MDS plot of all female participants with cluster analysis overlay

We also examined sorting strategies by age and produced separate MDS diagrams for each age segment: younger (18-29 years) versus older (30-45 years). Both plots have acceptable stress. Among younger participants, HIV becomes its own separate cluster after three partitions, as shown in Figure 7. In contrast, among older participants, HIV is still associated with hepatitis B after five partitions, as shown in Figure 8.

Figure 7.

Figure 7.

MDS plot of all younger participants (aged 18-29 years) with cluster analysis overlay

Figure 8.

Figure 8.

MDS plot of all older participants (aged 30-45 years) with cluster analysis overlay

Sorting strategy was further analyzed by both sex and age (not shown), and the patterns previously described independently for both of these participant characteristics persisted. For example, younger men viewed HIV as separate from all other STDs after just two partitions, and older women continued to view HIV as more similar to hepatitis B than HPV.

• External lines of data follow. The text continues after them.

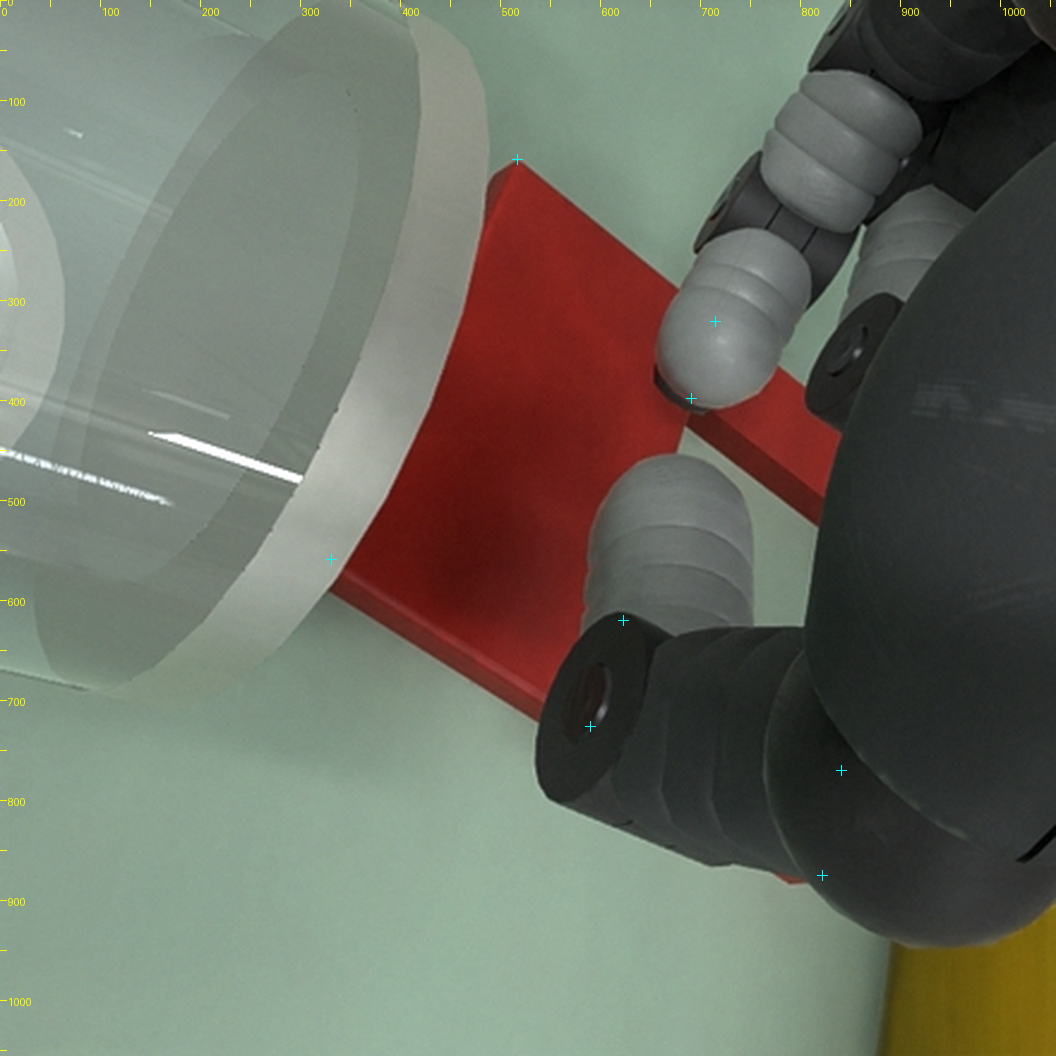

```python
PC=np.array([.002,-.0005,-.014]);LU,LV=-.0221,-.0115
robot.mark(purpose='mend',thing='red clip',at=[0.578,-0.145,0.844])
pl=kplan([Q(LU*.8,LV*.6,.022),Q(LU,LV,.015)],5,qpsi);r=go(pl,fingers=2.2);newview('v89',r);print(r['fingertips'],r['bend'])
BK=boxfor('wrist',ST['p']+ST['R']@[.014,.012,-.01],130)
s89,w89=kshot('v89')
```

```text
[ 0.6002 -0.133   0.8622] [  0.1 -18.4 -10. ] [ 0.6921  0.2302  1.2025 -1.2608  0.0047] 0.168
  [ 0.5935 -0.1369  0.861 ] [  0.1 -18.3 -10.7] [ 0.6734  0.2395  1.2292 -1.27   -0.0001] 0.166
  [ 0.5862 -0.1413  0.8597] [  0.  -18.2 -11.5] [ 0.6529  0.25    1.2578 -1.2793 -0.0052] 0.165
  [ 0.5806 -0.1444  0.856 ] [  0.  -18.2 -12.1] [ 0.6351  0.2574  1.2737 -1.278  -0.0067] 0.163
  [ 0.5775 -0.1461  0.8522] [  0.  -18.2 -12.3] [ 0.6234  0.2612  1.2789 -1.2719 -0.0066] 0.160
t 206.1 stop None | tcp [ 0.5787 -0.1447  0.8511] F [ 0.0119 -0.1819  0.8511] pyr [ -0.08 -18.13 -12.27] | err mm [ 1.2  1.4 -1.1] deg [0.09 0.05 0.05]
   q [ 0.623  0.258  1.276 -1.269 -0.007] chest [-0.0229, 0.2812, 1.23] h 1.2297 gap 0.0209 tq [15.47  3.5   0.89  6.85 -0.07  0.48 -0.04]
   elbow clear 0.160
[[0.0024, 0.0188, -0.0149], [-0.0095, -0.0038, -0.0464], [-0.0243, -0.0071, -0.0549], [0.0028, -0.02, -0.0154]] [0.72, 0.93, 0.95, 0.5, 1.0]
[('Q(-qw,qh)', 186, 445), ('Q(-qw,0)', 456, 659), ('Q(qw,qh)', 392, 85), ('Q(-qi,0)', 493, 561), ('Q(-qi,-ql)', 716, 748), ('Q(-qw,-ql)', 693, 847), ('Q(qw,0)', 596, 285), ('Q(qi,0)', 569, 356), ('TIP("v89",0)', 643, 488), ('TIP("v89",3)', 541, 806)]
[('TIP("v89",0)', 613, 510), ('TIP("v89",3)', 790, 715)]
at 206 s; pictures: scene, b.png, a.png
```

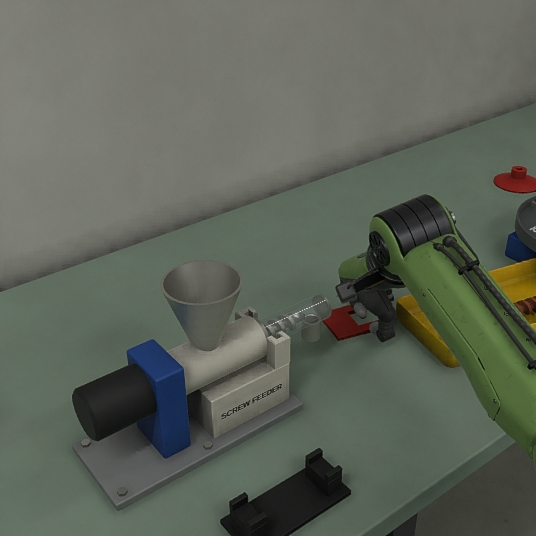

We generated individual MDS diagrams for participants in each of the four research sites, and the findings were consistent with those from the overall sample. In addition, we generated MDS diagrams by education, marital status and income, which did not result in any notable pattern differences.

Participants’ narrative descriptions of card sorting strategies

We analyzed the participants’ narrative descriptions of the piles they sorted, which corresponded with the dimensionalities (e.g. serious and incurable) identified in the MDS analysis. Additional strategies also emerged. Participants sorted their cards based on their own knowledge (or perceived knowledge) of the various STDs. During the sorting process, many participants verbally shared what they knew about individual STDs. Based on these remarks, some participants’ clearly possessed erroneous knowledge or beliefs related to STDs. The various strategies that participants reported using when sorting their piles are provided in Table I.

Table I.

Reported strategies used in card sorting exercise

Number of times sorting strategy identified by participants
Criteria used in sorting STDs STDs commonly mentioned Femalesa Malesa Totala
STD is curable/treatable vs incurable Curable/treatable: Bacterial vaginosis, chlamydia, gonorrhea, pubic lice, syphilis and trichomoniasis
Incurable: Genital herpes, gonorrhea, hepatitis b, HIV/AIDS, HPV and genital warts
40 43 83
STD is deadly Gonorrhea, hepatitis B, HIV/AIDS and syphilis 21 22 43
Never heard of/don’t know of STD Bacterial vaginosis, chancroid, HPV and trichomoniasis 19 21 40
STD is serious vs not serious Serious: Gonorrhea, hepatitis B, HIV/AIDS and syphilis
Not serious: Bacterial vaginosis, chlamydia, genital herpes, pubic lice and genital warts
17 14 31
Can get STD in ways other than sex Bacterial vaginosis, hepatitis B, HIV/AIDS, HPV, pubic lice and genital warts 17 10 27
STD can be seen/visible bumps or sores Genital herpes, human pubic lice, syphilis and genital warts 7 16 23
STD is common/familiar/old Bacterial vaginosis, chlamydia, genital herpes, gonorrhea, syphilis and trichomoniasis 9 11 20
STD is caused by pubic/genital area contact Chlamydia, genital herpes, gonorrhea, pubic lice, syphilis and genital warts 6 12 18
STD is blood related Hepatitis B, HIV/AIDS, syphilis and genital warts 8 6 14
Mode of STD treatment (e.g. ointment, cream, pill and shot) Chlamydia, genital herpes, gonorrhea, pubic lice, syphilis, trichomoniasis and genital warts 6 7 13

Note:

a

Shaded cells denote the top five strategies used by each group

The strategy that participants most commonly reported using to sort their piles was whether they considered an STD to be curable or treatable versus incurable (Table I), followed by whether an STD was considered potentially deadly. The latter strategy or criterion was, for the most part, defined by the presence of HIV in the pile. The third most commonly reported sorting strategy was unknown STDs, or “Never heard of/don’t know of STD”. Sorting cards into this pile does not represent a judgment as much as a potential lack of knowledge about a particular STD (e.g. bacterial vaginosis, trichomoniasis, chancroid and HPV). This category appeared to be used more frequently by participants in rural sites.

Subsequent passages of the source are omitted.